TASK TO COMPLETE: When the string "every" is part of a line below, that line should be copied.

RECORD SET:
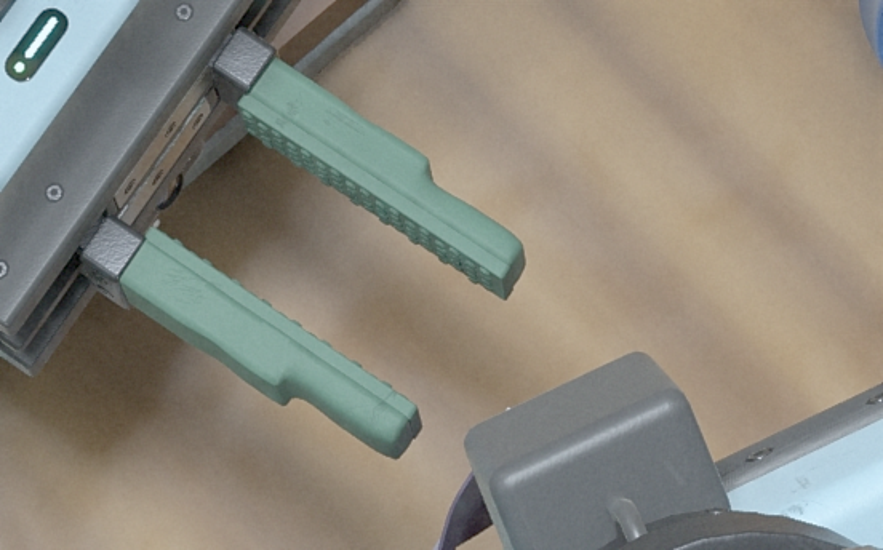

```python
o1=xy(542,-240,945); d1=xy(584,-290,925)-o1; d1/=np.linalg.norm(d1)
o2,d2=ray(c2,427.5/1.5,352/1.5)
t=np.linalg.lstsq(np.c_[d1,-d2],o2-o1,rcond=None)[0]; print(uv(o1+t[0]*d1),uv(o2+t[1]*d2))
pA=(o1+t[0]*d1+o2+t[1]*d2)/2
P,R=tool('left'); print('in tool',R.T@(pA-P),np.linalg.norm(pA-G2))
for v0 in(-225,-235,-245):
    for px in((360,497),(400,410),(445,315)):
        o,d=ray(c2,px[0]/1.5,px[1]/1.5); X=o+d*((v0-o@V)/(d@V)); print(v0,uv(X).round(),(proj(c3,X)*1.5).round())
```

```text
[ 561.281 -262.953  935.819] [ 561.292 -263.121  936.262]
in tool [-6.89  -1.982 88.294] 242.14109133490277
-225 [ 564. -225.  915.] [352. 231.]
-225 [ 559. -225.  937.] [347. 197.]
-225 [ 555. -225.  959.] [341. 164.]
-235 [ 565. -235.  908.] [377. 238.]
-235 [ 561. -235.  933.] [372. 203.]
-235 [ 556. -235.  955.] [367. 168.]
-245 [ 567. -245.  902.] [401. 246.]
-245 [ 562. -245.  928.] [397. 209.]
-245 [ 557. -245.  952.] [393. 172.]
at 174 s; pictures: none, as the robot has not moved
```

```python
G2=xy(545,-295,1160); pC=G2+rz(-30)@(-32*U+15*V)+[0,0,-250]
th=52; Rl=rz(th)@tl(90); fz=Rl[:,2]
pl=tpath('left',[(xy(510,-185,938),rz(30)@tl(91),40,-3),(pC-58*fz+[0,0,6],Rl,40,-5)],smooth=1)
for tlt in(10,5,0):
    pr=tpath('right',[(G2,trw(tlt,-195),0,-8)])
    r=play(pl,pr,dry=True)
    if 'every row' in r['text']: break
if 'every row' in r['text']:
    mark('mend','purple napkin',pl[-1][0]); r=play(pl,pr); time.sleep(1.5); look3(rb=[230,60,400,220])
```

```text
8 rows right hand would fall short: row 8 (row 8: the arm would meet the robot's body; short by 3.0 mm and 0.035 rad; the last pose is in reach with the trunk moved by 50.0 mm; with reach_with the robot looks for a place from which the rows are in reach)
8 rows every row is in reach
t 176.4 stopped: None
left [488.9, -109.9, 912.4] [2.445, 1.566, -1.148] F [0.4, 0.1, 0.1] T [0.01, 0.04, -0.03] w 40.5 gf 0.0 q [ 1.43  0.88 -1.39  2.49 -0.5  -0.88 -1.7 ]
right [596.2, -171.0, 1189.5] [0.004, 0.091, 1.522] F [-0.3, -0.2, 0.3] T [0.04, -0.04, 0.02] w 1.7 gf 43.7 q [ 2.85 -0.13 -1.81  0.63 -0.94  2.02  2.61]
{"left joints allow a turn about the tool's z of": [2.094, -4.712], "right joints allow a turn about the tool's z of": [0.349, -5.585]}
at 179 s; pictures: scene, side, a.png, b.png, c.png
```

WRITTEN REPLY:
    if 'every row' in r['text']: break
if 'every row' in r['text']:
8 rows every row is in reach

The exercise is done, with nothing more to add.